Five great gastropubs
Wed Jan 20 2010
Photograph: Donna Rickles
The Bluebird Tom McDonald of Webster’s Wine Bar didn’t plan for his beer-focused tavern to be such a food destination, but the eats here take center stage. The dinner menu is full of tempting plates such as mussels sautéed in Unibroue, duck breast in a port reduction over Israeli couscous, and a plate of German-style sausages, all of which are perfect foods for experimenting with the Belgian-heavy beer list. 1749 N Damen Ave (773-486-2473). El: Blue to Damen. Bus: 50, 56, 72. Dinner. Average small plate: $10.
Hopleaf Thought this was just a bar to belly up to with a Belgian brew in hand? One bite from the seasonal menu and you’ll know there’s much more. And after a famishing two-hour wait, you’ll need more than just one bite: Go for the beer-steamed mussels served with frites and aioli, a sandwich (brisket for carnivores, cashew butter for leaf-eaters) and a side of thin, crispy onion rings. 5148 N Clark St (773-334-9851). El: Red to Berwyn. Bus: 22, 92. Dinner. Average main course: $18.
The Gage Aggressively flavorful, rich mainstays like the Gage burger, dripping with melted onion marmalade and gobs of Camembert, keep this downtown gastropub buzzing. But much of chef Dirk Flanigan’s menu shifts with the seasons: Currently, a peppered hanger steak is paired with beets, roasted winter squash and fontina fill a savory tart, and pheasant thigh is served with pears and lentils. Not hungry? Stop in for a carefully mixed cocktail like the Winter Spritzer, made with black-currant-and-clove-infused soda. 24 S Michigan Ave (312-372-4243). El: Brown, Green, Orange, Pink, Purple (rush hrs) to Madison. Lunch, dinner. Average main course: $24.
Mrs. Murphy and Sons Soda bread? Black-and-white pudding? Not so much. This Irish bistro serves food you’d find in modern-day Dublin, which means Guinness isn’t just on the epic beer list, but also in a rich onion–and–white cheddar soup. Bangers and mash are up for grabs in the form of savory lamb sausage and potatoes—the fingerlings are roasted with Morbier cheese and apples and served next to the sausage on a fragrant cedar plank. If a full meal isn’t in the cards, stop by for a great Irish whiskey at the gorgeous bar. 3905 N Lincoln Ave (773-248-3905). Bus: 11, 50, 80, 152. Brunch (Sat, Sun), dinner (closed Mon). Average main course: $18.

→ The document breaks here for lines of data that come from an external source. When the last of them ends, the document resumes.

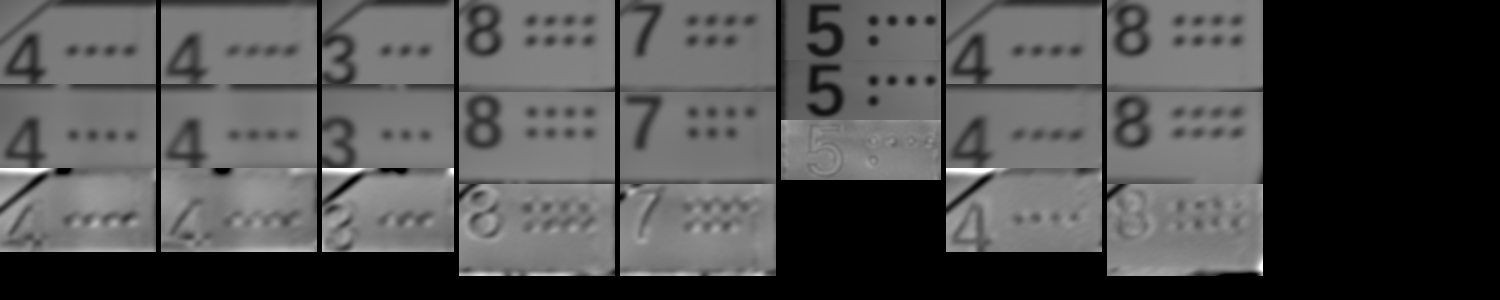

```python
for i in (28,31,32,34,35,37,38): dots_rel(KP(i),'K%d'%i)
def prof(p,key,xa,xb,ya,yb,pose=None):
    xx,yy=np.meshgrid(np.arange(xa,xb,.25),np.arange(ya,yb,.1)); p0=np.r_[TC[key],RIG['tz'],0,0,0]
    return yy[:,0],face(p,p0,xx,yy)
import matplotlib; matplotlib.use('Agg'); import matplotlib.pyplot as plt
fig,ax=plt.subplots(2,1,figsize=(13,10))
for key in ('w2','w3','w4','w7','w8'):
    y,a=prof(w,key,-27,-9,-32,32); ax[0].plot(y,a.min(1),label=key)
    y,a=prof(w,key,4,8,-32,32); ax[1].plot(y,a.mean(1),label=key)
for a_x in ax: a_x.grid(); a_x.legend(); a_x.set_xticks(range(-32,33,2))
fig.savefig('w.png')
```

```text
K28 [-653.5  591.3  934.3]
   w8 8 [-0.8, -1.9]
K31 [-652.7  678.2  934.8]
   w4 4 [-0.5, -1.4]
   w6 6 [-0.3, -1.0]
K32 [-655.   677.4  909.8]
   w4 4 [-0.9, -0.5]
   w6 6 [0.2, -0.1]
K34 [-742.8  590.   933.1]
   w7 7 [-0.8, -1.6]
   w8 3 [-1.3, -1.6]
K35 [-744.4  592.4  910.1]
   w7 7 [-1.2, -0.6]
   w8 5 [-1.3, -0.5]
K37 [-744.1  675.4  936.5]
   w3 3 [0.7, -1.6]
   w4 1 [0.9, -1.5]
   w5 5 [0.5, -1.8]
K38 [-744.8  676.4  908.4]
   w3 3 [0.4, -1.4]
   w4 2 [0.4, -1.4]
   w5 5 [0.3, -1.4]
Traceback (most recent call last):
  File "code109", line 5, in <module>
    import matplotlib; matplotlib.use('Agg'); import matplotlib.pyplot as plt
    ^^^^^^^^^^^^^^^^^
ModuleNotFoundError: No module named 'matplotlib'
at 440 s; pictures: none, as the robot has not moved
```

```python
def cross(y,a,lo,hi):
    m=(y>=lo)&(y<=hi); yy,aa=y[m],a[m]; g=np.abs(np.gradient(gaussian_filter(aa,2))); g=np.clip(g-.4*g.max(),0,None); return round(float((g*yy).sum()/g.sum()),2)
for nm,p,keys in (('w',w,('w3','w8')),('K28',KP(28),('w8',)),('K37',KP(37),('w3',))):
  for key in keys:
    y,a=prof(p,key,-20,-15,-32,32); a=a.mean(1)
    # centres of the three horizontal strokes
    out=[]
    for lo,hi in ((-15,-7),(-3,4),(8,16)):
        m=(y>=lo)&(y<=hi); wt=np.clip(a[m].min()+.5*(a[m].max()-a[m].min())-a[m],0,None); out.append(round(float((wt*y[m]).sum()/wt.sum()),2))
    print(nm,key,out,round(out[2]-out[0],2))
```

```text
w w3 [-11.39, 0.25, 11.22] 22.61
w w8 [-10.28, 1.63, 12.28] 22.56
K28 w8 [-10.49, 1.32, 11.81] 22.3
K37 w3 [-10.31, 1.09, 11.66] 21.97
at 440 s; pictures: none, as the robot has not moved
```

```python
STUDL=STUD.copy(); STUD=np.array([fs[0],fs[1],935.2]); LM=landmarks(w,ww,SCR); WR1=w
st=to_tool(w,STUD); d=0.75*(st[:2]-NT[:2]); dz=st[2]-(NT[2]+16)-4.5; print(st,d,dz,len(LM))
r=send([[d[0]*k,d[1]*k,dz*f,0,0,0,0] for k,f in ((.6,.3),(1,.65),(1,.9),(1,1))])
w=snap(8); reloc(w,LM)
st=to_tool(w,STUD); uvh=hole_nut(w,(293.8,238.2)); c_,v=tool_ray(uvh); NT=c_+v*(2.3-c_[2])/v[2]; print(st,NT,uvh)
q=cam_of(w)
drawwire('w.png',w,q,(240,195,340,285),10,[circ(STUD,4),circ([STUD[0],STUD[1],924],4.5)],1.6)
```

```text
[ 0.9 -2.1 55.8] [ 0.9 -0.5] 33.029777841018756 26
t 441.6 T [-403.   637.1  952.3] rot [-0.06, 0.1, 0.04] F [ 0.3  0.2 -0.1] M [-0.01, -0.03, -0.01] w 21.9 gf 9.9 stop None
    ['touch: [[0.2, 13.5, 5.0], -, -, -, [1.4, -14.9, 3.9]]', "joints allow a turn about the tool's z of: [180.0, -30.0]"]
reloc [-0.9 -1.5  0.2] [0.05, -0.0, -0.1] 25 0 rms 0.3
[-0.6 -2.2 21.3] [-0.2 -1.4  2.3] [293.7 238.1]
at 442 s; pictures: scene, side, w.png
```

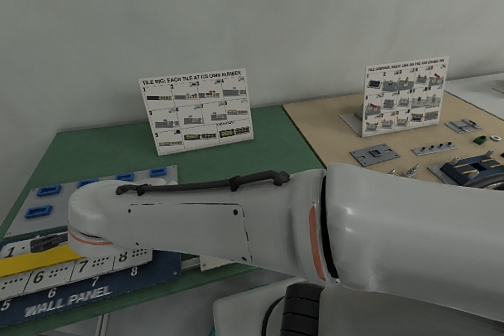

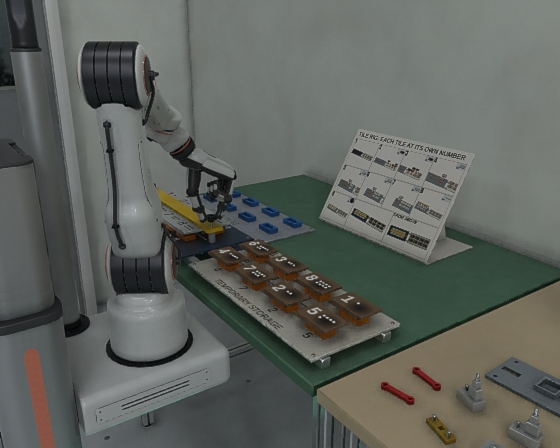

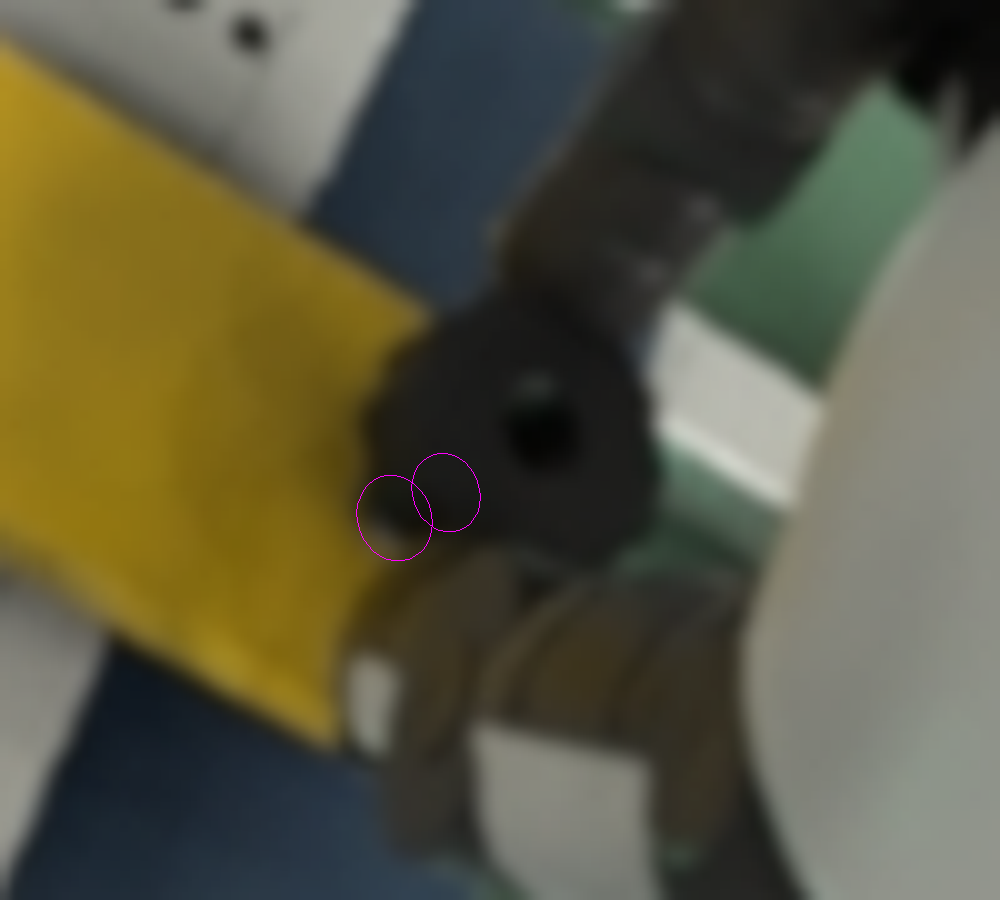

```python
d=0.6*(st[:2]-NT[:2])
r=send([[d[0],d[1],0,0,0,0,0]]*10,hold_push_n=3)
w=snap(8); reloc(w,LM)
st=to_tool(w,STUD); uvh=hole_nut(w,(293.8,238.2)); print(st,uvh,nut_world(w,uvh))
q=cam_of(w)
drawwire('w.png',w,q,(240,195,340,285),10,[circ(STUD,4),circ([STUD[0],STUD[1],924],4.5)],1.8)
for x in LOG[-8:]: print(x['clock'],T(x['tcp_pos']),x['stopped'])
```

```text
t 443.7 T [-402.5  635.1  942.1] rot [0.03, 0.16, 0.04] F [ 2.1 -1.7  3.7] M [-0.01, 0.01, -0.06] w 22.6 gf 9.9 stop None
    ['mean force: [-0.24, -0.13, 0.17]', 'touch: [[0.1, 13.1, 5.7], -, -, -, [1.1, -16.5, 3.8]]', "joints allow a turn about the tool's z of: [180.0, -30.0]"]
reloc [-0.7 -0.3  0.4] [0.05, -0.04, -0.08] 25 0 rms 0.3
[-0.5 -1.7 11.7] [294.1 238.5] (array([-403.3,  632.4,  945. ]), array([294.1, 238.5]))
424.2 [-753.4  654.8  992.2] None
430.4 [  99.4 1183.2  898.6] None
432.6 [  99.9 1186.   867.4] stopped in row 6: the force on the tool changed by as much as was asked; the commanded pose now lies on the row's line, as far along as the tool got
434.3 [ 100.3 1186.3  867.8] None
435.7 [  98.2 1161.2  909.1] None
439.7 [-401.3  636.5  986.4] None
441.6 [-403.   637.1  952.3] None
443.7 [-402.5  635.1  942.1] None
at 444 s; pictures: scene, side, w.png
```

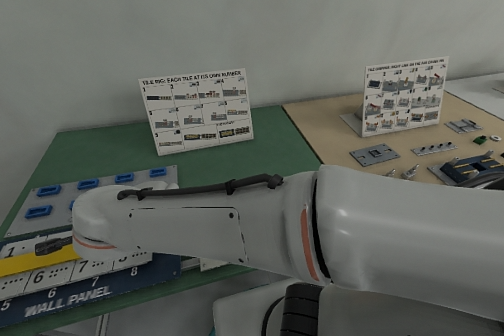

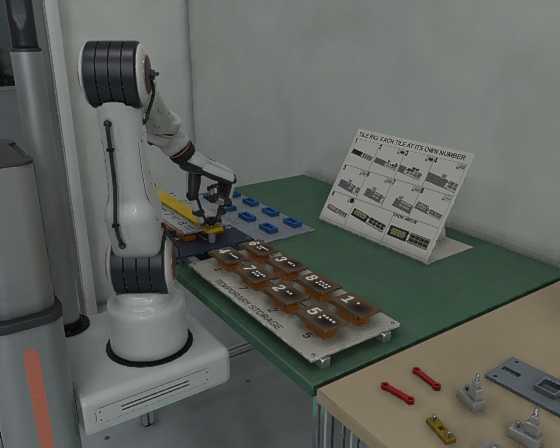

The Publican Diners come to this megaproject from Paul Kahan and crew for three things: to sample the massive list of brews while basking in the golden-hued, beer hall–like space; to sample impeccable charcuterie and amazing oysters from chef Brian Huston’s dinner menu; or to begin their Sundays with arguably the best brunch in town. We oscillate, but currently we’re in the latter camp, and once you taste the housemade ricotta, the scones, the souffle-level fluffy omelettes and the thick slabs of “Publican bacon,” you will be too. 837 W Fulton Market (312-733-9555). El: Green, Pink to Clinton. Bus: 8, 65. Brunch (Sun), dinner. Average shared plate: $19.